Thursday, June 25, 2015


The Supreme Court just ruled that I can keep my health insurance.  Actually, the ruling affects other people, too, but I've been viewing this through a very personal lens. You see, when I was laid off in 2005 I went without health insurance for years until the ACA made it available to me.  As a woman in her late 50s, I was considered uninsurable during a time of life when many people find serious health issues.  I was lucky; I did not, but I lived in fear.

Today I am partially retired, working part-time as a consultant.  Without the ACA I would be unable to afford insurance.  Yes, I am one of those people who receive a subsidy.  I am unapologetic about it.  During the years no one would insure me I broke my foot.  The hospital x-rayed me and put my foot in a boot but would not treat me further - even though I gave them my credit card for any expenses.  They said they "were not accepting new patients" but I finally got someone to be a little more specific:  she said "We are not accepting uninsured patients."  This from a medical college hospital! So I paid out-of-pocket for an orthopedist associated with a different hospital to examine me, take more x-rays and determine that I did not, in fact, require surgery.

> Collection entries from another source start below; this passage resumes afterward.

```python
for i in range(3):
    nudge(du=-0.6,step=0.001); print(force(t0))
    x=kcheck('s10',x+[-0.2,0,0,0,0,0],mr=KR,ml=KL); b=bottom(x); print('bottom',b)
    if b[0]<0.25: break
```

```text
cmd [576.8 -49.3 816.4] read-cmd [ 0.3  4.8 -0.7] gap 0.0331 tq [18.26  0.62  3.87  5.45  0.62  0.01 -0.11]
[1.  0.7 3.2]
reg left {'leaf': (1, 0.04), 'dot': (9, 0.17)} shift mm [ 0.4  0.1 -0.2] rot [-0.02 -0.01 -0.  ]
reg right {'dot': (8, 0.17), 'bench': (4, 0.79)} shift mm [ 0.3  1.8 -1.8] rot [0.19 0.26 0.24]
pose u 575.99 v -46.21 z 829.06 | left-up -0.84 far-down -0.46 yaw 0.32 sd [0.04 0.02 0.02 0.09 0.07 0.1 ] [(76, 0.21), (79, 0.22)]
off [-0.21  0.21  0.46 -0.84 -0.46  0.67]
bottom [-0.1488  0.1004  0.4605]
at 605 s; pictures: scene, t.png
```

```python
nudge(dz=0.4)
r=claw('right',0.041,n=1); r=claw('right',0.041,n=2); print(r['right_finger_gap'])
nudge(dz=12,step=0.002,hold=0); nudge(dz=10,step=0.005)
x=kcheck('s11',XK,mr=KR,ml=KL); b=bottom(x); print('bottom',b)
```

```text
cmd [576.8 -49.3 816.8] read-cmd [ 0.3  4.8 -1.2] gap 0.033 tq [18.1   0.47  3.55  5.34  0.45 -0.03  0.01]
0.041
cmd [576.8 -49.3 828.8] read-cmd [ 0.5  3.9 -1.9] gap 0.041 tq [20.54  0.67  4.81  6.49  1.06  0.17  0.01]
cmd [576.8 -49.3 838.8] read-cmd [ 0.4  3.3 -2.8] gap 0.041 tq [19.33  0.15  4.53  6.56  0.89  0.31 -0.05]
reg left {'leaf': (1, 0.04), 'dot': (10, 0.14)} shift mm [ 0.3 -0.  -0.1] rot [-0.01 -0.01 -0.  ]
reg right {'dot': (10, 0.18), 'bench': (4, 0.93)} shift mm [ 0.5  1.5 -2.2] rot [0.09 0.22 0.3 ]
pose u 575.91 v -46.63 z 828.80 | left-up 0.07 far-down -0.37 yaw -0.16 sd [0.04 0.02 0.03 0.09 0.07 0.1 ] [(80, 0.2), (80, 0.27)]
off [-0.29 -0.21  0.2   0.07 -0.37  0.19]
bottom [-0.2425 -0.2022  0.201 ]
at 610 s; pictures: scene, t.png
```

Most people think that the uninsured can just go to the emergency room and get "free" care.  Not so. The emergency room cannot turn you away, but all they have to do is stabilize you and refer you for care.  They do, in fact, charge you, probably more than they charge insurance companies, and if you do not pay, they can legally take action against you.  And the referral they give you may well be useless unless you have insurance. And if you go to an emergency room and discover a serious illness such as cancer or heart disease, the hospital does not have to treat you.

If you are OK with that then I want you to consider how you would feel if your parents, or your friends found themselves in this position?  Don't think it can happen?  In the last recession nearly 10% of our population was unemployed.  People like me who had worked for years, for decades, many at one job, found themselves out of work and out of insurance at a time when no one was hiring.  People get sick.  Accidents happen.  Health care is not a luxury.

The ACA is far from perfect but it is a lifeline for many and I, for one, am glad to have it.